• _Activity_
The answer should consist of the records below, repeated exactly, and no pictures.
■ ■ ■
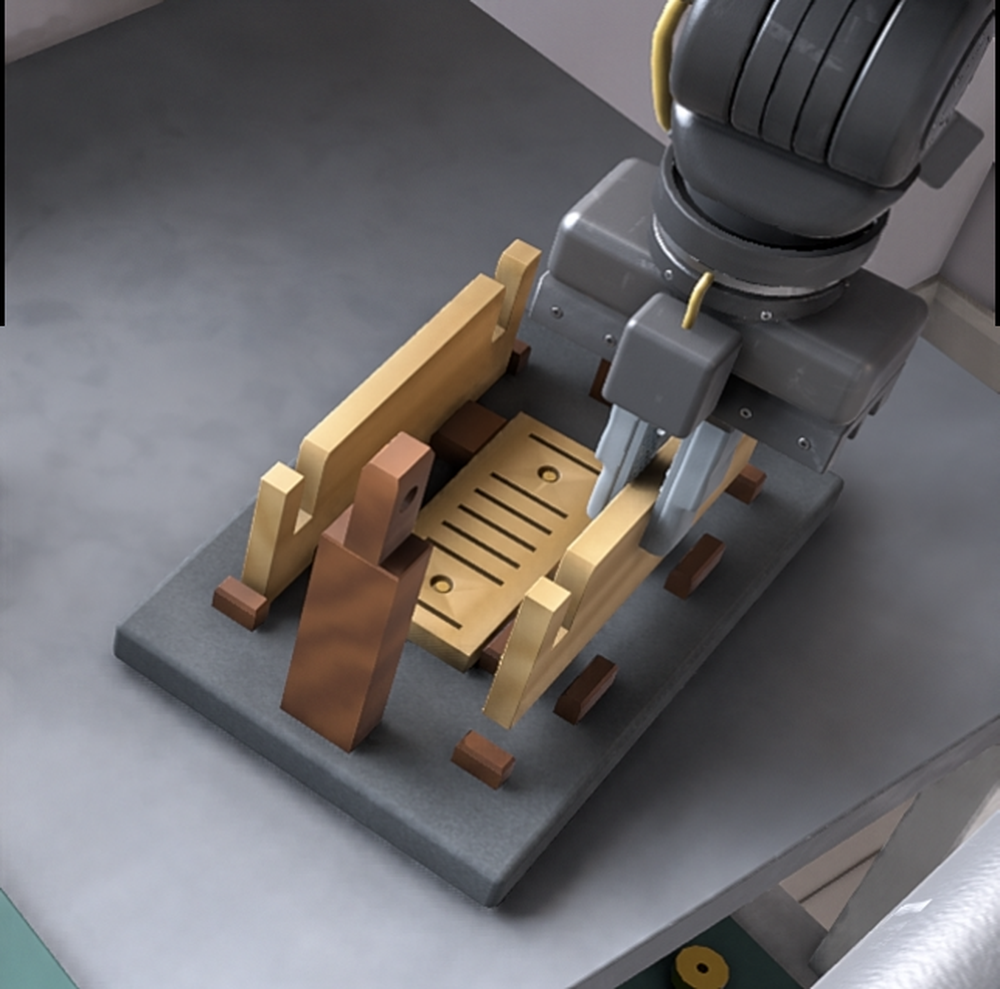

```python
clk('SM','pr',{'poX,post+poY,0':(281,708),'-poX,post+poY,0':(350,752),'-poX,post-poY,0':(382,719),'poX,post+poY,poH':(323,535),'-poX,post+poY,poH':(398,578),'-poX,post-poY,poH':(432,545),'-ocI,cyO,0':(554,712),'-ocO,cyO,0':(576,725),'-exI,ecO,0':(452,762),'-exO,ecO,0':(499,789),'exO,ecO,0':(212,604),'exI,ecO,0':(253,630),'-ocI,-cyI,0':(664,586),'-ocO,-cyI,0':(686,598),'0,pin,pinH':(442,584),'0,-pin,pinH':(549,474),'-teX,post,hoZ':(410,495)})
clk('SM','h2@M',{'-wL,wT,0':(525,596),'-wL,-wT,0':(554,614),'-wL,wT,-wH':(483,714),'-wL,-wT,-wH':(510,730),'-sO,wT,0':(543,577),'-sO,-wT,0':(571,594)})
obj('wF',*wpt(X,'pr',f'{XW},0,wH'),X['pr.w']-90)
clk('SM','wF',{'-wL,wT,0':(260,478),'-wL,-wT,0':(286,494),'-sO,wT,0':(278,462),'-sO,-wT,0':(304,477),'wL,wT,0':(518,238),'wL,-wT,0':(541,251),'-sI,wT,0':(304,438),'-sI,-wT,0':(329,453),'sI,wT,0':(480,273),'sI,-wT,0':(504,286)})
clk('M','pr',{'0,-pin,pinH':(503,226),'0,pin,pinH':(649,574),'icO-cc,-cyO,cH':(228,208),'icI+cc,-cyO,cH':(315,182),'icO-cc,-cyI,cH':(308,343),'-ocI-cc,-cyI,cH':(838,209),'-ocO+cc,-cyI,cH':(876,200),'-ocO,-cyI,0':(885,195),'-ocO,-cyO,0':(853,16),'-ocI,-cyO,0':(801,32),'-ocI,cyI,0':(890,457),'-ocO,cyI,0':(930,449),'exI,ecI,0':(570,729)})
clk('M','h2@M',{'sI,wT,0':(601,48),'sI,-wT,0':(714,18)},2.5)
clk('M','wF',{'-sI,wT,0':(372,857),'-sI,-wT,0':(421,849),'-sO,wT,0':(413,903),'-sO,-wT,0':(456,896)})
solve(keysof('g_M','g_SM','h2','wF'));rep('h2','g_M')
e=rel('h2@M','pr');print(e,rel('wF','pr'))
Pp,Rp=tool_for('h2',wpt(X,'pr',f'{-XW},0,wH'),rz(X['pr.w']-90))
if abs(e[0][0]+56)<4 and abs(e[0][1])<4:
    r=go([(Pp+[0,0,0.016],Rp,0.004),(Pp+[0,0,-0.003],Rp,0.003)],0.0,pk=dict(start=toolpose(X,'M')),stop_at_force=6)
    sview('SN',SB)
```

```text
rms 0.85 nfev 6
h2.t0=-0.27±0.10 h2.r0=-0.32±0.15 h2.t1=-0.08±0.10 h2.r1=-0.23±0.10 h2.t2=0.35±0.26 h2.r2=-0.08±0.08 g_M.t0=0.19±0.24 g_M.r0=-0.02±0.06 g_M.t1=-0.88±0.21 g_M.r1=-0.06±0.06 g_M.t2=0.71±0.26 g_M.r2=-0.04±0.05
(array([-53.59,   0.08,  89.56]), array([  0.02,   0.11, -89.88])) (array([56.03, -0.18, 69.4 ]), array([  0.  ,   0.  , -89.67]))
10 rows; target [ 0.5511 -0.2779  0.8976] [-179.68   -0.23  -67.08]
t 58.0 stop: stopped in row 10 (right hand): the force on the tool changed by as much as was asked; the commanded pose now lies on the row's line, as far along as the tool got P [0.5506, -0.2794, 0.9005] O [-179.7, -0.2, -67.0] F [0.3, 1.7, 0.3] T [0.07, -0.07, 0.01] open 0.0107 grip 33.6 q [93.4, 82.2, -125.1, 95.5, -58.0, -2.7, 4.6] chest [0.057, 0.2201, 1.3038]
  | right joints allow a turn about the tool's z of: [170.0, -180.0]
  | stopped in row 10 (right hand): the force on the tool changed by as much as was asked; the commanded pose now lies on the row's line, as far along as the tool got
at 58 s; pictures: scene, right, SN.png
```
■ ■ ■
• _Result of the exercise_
```python
clk('SM','pr',{'poX,post+poY,0':(281,708),'-poX,post+poY,0':(350,752),'-poX,post-poY,0':(382,719),'poX,post+poY,poH':(323,535),'-poX,post+poY,poH':(398,578),'-poX,post-poY,poH':(432,545),'-ocI,cyO,0':(554,712),'-ocO,cyO,0':(576,725),'-exI,ecO,0':(452,762),'-exO,ecO,0':(499,789),'exO,ecO,0':(212,604),'exI,ecO,0':(253,630),'-ocI,-cyI,0':(664,586),'-ocO,-cyI,0':(686,598),'0,pin,pinH':(442,584),'0,-pin,pinH':(549,474),'-teX,post,hoZ':(410,495)})
clk('SM','h2@M',{'-wL,wT,0':(525,596),'-wL,-wT,0':(554,614),'-wL,wT,-wH':(483,714),'-wL,-wT,-wH':(510,730),'-sO,wT,0':(543,577),'-sO,-wT,0':(571,594)})
obj('wF',*wpt(X,'pr',f'{XW},0,wH'),X['pr.w']-90)
clk('SM','wF',{'-wL,wT,0':(260,478),'-wL,-wT,0':(286,494),'-sO,wT,0':(278,462),'-sO,-wT,0':(304,477),'wL,wT,0':(518,238),'wL,-wT,0':(541,251),'-sI,wT,0':(304,438),'-sI,-wT,0':(329,453),'sI,wT,0':(480,273),'sI,-wT,0':(504,286)})
clk('M','pr',{'0,-pin,pinH':(503,226),'0,pin,pinH':(649,574),'icO-cc,-cyO,cH':(228,208),'icI+cc,-cyO,cH':(315,182),'icO-cc,-cyI,cH':(308,343),'-ocI-cc,-cyI,cH':(838,209),'-ocO+cc,-cyI,cH':(876,200),'-ocO,-cyI,0':(885,195),'-ocO,-cyO,0':(853,16),'-ocI,-cyO,0':(801,32),'-ocI,cyI,0':(890,457),'-ocO,cyI,0':(930,449),'exI,ecI,0':(570,729)})
clk('M','h2@M',{'sI,wT,0':(601,48),'sI,-wT,0':(714,18)},2.5)
clk('M','wF',{'-sI,wT,0':(372,857),'-sI,-wT,0':(421,849),'-sO,wT,0':(413,903),'-sO,-wT,0':(456,896)})
solve(keysof('g_M','g_SM','h2','wF'));rep('h2','g_M')
e=rel('h2@M','pr');print(e,rel('wF','pr'))
Pp,Rp=tool_for('h2',wpt(X,'pr',f'{-XW},0,wH'),rz(X['pr.w']-90))
if abs(e[0][0]+56)<4 and abs(e[0][1])<4:
    r=go([(Pp+[0,0,0.016],Rp,0.004),(Pp+[0,0,-0.003],Rp,0.003)],0.0,pk=dict(start=toolpose(X,'M')),stop_at_force=6)
    sview('SN',SB)
```

```text
rms 0.85 nfev 6
h2.t0=-0.27±0.10 h2.r0=-0.32±0.15 h2.t1=-0.08±0.10 h2.r1=-0.23±0.10 h2.t2=0.35±0.26 h2.r2=-0.08±0.08 g_M.t0=0.19±0.24 g_M.r0=-0.02±0.06 g_M.t1=-0.88±0.21 g_M.r1=-0.06±0.06 g_M.t2=0.71±0.26 g_M.r2=-0.04±0.05
(array([-53.59,   0.08,  89.56]), array([  0.02,   0.11, -89.88])) (array([56.03, -0.18, 69.4 ]), array([  0.  ,   0.  , -89.67]))
10 rows; target [ 0.5511 -0.2779  0.8976] [-179.68   -0.23  -67.08]
t 58.0 stop: stopped in row 10 (right hand): the force on the tool changed by as much as was asked; the commanded pose now lies on the row's line, as far along as the tool got P [0.5506, -0.2794, 0.9005] O [-179.7, -0.2, -67.0] F [0.3, 1.7, 0.3] T [0.07, -0.07, 0.01] open 0.0107 grip 33.6 q [93.4, 82.2, -125.1, 95.5, -58.0, -2.7, 4.6] chest [0.057, 0.2201, 1.3038]
  | right joints allow a turn about the tool's z of: [170.0, -180.0]
  | stopped in row 10 (right hand): the force on the tool changed by as much as was asked; the commanded pose now lies on the row's line, as far along as the tool got
at 58 s; pictures: scene, right, SN.png
```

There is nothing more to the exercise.